Multiple law enforcement and emergency personnel agencies participated in an active shooter training at the Monterey Elementary School Saturday.
It was an enlightening experience to witness the emergency personnel work in a potential deadly situation. Pulaski County Sheriff Michael Gayer noted that he thought the overall turnout was a success.
“We probably have close to 200 people here from a number of agencies from within the county and outside the county both observing and participating,” said Sheriff Gayer. “From the feedback I’ve received, it’s a learning process. We’re doing a lot of things right, there are some things that we need to sharpen up on, but at the end of the day we want to be walking away from this 100 percent sure on what our roles and responsibilities are if and when this comes to our county.”
Gayer stressed that training for an active shooter has taken place in the county prior to this session, but nothing of this magnitude.
“We’ve created an environment almost that of a real scenario.

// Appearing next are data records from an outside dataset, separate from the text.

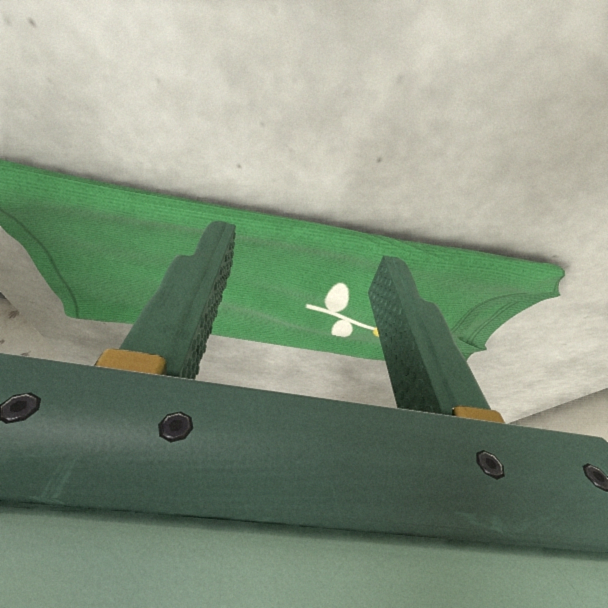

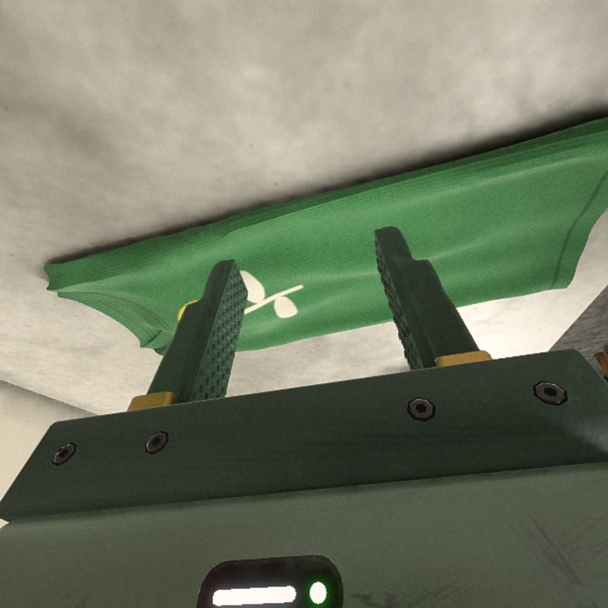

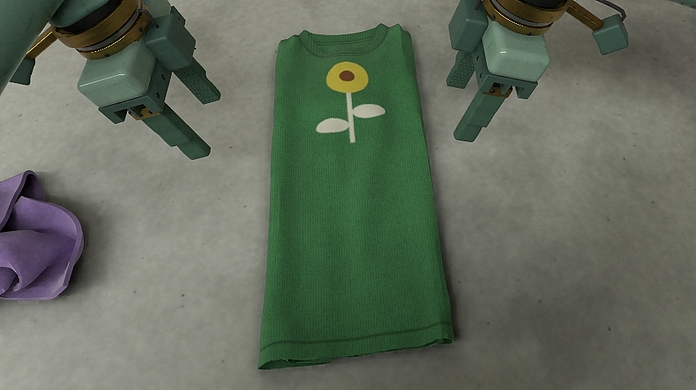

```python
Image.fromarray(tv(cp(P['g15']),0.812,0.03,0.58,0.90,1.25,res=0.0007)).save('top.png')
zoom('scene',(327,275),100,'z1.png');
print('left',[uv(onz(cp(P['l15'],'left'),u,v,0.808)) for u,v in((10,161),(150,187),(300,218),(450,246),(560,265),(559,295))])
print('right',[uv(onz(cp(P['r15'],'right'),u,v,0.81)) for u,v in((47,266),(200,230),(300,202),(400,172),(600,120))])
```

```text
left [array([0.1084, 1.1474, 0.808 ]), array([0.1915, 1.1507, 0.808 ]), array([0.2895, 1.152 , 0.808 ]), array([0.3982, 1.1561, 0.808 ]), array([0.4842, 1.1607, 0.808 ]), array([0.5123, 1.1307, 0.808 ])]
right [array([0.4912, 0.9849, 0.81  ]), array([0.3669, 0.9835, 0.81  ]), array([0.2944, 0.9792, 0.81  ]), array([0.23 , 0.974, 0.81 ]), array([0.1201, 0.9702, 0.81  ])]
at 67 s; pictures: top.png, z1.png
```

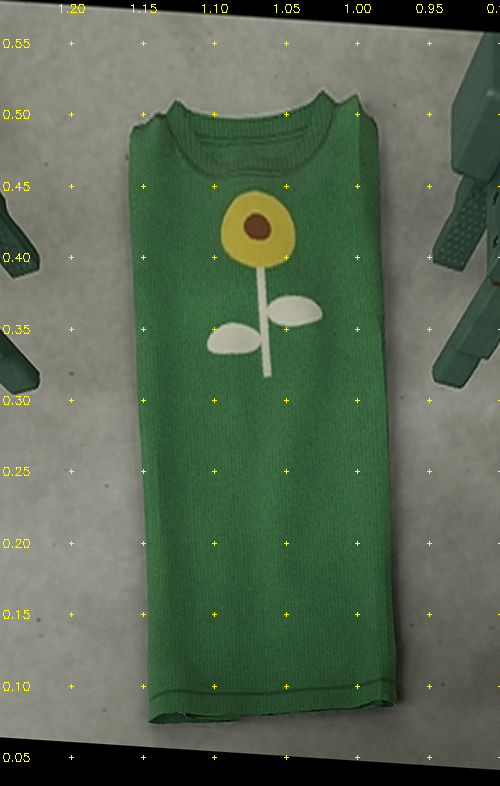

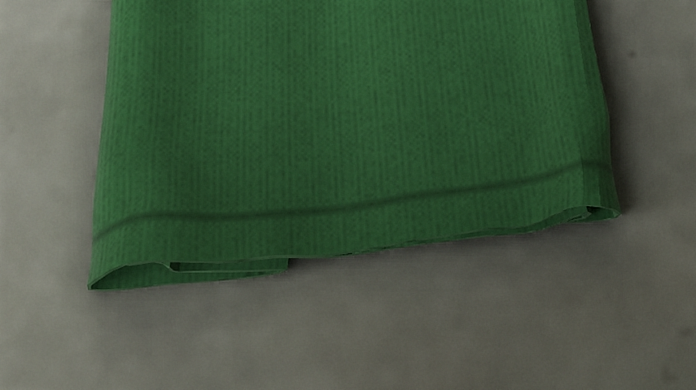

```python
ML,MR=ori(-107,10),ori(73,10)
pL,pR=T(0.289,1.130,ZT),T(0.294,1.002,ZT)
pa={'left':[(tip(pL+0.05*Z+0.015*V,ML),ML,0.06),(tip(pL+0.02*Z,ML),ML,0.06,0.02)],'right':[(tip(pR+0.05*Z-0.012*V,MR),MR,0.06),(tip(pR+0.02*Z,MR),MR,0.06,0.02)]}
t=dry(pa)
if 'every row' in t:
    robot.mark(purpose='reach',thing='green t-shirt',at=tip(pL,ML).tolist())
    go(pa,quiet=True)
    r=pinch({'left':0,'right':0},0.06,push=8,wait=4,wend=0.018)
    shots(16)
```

We’re learning a lot from it.”
A lieutenant from the Indiana State Police-Lowell Post told Gayer that he was so impressed with this training, he was going to provide feedback to his superiors for that type of training at the state level.
Students and school personnel were among the participants in Saturday’s training. Chuck Evans, Assistant Principal at the West Central High School, said the training is important so that everyone is on the same page.
“The biggest thing is we’re all working together and we’re all working for the same purpose: the safety of the community, the school and the kids,” said Evans.
A drill is planned at the West Central School Corporation in the near future.
“I think that will be as important as doing it here at Monterey. If it does happen, and we hope that it doesn’t, they would actually be in our school and they’ll know our surroundings and they’ll know the school. It’ll help them as well. This is a good starting point. I think it’s great!”
Several students acted as victims in different scenarios and Evans believes that they learned a lot by being a part of this exercise.
“I’ve talked to them a little bit and I’ll tell you they were a little afraid of what was going to happen today. I’ve been watching them and they actually showed the same signs that they would probably in a real situation – being afraid, not knowing what to do and the unexpected. I think they’ll take away a lot from this. I think they can be a part of helping us in the future as well.”
Evans also commented that he thought it was important as a school official to be present during the training and happy to support everyone involved in the training.
The Health Department plays a big role in a situation like this and Sherry Fagner describes her role in an active shooter situation.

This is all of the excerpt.